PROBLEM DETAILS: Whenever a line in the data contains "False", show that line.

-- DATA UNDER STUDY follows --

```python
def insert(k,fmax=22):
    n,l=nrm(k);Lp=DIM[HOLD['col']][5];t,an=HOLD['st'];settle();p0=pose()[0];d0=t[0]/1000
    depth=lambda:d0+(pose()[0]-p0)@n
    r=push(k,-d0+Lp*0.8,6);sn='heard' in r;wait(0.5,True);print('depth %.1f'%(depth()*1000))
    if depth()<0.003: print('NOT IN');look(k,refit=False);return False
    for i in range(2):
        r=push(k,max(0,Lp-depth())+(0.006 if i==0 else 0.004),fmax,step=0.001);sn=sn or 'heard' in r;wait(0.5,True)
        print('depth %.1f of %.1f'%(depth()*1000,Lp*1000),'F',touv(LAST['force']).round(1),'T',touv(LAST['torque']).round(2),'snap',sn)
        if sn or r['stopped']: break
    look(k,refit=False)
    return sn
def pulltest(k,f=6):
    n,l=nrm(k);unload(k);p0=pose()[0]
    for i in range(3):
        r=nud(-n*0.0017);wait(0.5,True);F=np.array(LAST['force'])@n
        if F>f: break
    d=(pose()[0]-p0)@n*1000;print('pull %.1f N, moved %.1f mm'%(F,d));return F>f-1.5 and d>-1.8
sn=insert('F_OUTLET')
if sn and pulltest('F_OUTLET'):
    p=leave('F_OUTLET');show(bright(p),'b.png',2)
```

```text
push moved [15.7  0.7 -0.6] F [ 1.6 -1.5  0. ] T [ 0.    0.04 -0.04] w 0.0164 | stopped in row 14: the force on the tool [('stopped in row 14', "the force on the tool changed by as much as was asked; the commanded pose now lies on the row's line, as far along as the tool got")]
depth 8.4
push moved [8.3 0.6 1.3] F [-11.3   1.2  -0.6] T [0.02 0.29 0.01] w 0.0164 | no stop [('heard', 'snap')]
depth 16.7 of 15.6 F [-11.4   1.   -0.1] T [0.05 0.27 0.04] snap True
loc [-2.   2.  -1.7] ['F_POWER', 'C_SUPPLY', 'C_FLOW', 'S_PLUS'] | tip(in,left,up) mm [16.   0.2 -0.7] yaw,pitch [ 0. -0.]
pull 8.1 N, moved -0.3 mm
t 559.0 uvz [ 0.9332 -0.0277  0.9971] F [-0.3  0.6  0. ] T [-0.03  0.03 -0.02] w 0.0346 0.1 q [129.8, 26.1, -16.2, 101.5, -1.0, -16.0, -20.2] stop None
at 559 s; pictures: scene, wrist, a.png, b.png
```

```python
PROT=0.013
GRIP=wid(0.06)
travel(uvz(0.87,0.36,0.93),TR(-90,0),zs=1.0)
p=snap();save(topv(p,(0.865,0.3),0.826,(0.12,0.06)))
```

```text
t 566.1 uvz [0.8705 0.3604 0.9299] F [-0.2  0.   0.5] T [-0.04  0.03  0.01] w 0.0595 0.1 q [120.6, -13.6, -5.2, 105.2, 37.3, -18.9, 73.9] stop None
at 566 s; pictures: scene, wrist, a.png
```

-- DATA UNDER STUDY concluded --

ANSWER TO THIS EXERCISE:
    if depth()<0.003: print('NOT IN');look(k,refit=False);return False
    look(k,refit=False)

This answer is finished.